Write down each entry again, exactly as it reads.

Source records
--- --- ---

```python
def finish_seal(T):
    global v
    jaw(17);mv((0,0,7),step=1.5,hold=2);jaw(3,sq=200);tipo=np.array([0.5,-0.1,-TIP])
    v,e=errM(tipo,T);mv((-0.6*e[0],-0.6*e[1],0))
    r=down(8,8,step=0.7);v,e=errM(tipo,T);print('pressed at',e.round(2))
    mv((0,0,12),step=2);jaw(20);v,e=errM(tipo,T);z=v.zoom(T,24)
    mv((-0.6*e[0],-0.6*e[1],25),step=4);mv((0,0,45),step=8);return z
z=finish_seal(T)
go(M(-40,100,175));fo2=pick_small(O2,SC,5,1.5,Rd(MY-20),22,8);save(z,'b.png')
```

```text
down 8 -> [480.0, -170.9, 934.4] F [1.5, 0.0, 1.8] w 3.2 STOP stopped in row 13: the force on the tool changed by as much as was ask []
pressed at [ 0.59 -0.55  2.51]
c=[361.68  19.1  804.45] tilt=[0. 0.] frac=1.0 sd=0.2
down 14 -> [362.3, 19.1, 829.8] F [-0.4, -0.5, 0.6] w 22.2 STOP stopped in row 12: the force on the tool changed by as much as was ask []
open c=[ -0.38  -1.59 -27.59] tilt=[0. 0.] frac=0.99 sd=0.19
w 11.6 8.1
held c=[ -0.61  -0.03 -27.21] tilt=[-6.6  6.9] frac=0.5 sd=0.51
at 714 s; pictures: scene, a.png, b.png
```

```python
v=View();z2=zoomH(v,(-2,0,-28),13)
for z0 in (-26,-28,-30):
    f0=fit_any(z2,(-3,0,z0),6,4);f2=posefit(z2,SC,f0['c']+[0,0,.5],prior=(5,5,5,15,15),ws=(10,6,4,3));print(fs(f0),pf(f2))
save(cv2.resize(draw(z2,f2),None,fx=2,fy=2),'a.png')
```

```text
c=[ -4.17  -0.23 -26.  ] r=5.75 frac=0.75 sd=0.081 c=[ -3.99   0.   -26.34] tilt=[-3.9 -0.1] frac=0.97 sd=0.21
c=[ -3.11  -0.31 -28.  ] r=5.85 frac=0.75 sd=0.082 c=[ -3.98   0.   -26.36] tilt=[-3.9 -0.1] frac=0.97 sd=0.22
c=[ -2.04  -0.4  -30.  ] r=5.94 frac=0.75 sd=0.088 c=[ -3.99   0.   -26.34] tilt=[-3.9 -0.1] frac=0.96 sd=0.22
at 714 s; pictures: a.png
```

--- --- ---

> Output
```python
def finish_seal(T):
    global v
    jaw(17);mv((0,0,7),step=1.5,hold=2);jaw(3,sq=200);tipo=np.array([0.5,-0.1,-TIP])
    v,e=errM(tipo,T);mv((-0.6*e[0],-0.6*e[1],0))
    r=down(8,8,step=0.7);v,e=errM(tipo,T);print('pressed at',e.round(2))
    mv((0,0,12),step=2);jaw(20);v,e=errM(tipo,T);z=v.zoom(T,24)
    mv((-0.6*e[0],-0.6*e[1],25),step=4);mv((0,0,45),step=8);return z
z=finish_seal(T)
go(M(-40,100,175));fo2=pick_small(O2,SC,5,1.5,Rd(MY-20),22,8);save(z,'b.png')
```

```text
down 8 -> [480.0, -170.9, 934.4] F [1.5, 0.0, 1.8] w 3.2 STOP stopped in row 13: the force on the tool changed by as much as was ask []
pressed at [ 0.59 -0.55  2.51]
c=[361.68  19.1  804.45] tilt=[0. 0.] frac=1.0 sd=0.2
down 14 -> [362.3, 19.1, 829.8] F [-0.4, -0.5, 0.6] w 22.2 STOP stopped in row 12: the force on the tool changed by as much as was ask []
open c=[ -0.38  -1.59 -27.59] tilt=[0. 0.] frac=0.99 sd=0.19
w 11.6 8.1
held c=[ -0.61  -0.03 -27.21] tilt=[-6.6  6.9] frac=0.5 sd=0.51
at 714 s; pictures: scene, a.png, b.png
```

```python
v=View();z2=zoomH(v,(-2,0,-28),13)
for z0 in (-26,-28,-30):
    f0=fit_any(z2,(-3,0,z0),6,4);f2=posefit(z2,SC,f0['c']+[0,0,.5],prior=(5,5,5,15,15),ws=(10,6,4,3));print(fs(f0),pf(f2))
save(cv2.resize(draw(z2,f2),None,fx=2,fy=2),'a.png')
```

```text
c=[ -4.17  -0.23 -26.  ] r=5.75 frac=0.75 sd=0.081 c=[ -3.99   0.   -26.34] tilt=[-3.9 -0.1] frac=0.97 sd=0.21
c=[ -3.11  -0.31 -28.  ] r=5.85 frac=0.75 sd=0.082 c=[ -3.98   0.   -26.36] tilt=[-3.9 -0.1] frac=0.97 sd=0.22
c=[ -2.04  -0.4  -30.  ] r=5.94 frac=0.75 sd=0.088 c=[ -3.99   0.   -26.34] tilt=[-3.9 -0.1] frac=0.96 sd=0.22
at 714 s; pictures: a.png
```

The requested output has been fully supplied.